I gather latitude–longitude pairs for each attraction and their nearest station in two numpy arrays that both have the shape m x 2, where m is the number of attractions.  My function requires the data to be flattened, so I concatenate the two arrays into one array of shape m x 4 to contain all the data we need to calculate the relevant haversine distances for the attractions.  A column of Euclidean distance (miles) is created through a list comprehension, which iterates over each row of the array to unpack the two latitude–longitude pairs and pass them to the haversine function.


# Create a col for the distance
# For each attraction, the two geo pairs are passed to the haversine function to obtain a value
sights['nearest_station_miles'] = [haversine(*four_coords) for four_coords
  in np.concatenate([sight_geo_pairs, station_geo_pairs], axis=1)]

The top 5 attractions are all approximately 0.2 miles away from their nearest stations and each one has a different station.  The National Gallery’s nearest station is 0.163 miles away (Leicester Square).  London’s #5 attraction is the Victoria & Albert Museum and its nearest station is 0.193 miles away (South Kensington).

There are some attractions that are within 500 feet of the nearest station.  Big Ben is approx. 260 feet away from its nearest station (Westminster).  The photo at the top of this article shows a roundel of Westminster station in the foreground, with the nearby clock tower in the background.

Concluding points

The application of nearest neighbour search to my data has enabled me to obtain more geographical context on London’s top attractions.  Most people traversing through London can use the Tube map as a point of reference for their travelling, so calculating the nearest station to London’s attractions is a useful first step in planning a travel itinerary for the city’s key sights.

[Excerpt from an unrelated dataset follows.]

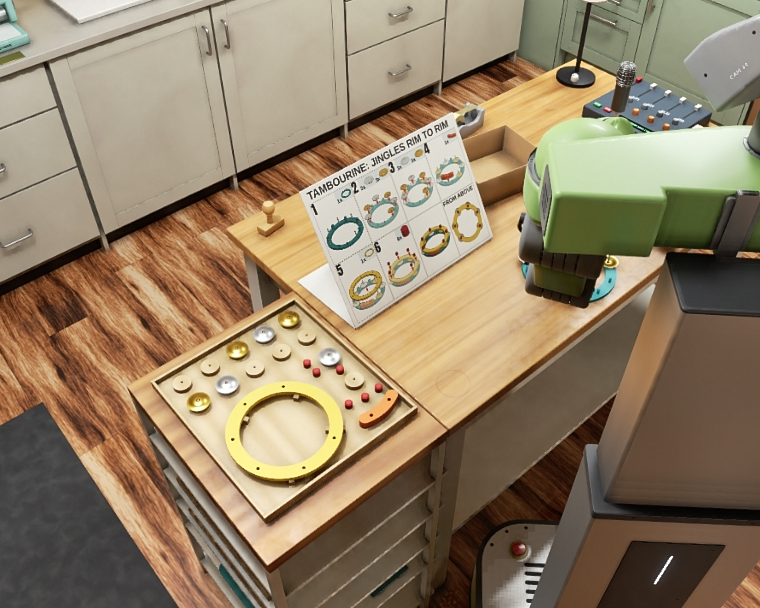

One point to bear in mind with the calculations is that the nearest station calculated for an attraction may not be the nearest in terms of actual walking distance at the street level.  The Euclidean distance is a simple way to calculate distance between points; much richer data would be needed, e.g. street routes in a graph, to calculate walking distances.  Euclidean distance works well for giving geographical context, without introducing unnecessary complexity.

This context will be useful for approaching the next part of the project, which is an unsupervised learning problem: clustering of London’s top attractions and using the clusters to plan an itinerary.  The attractions in London are spread across areas of differing densities, so it will be interesting to see how attractions are grouped together and to what extent an itinerary could be formed from them.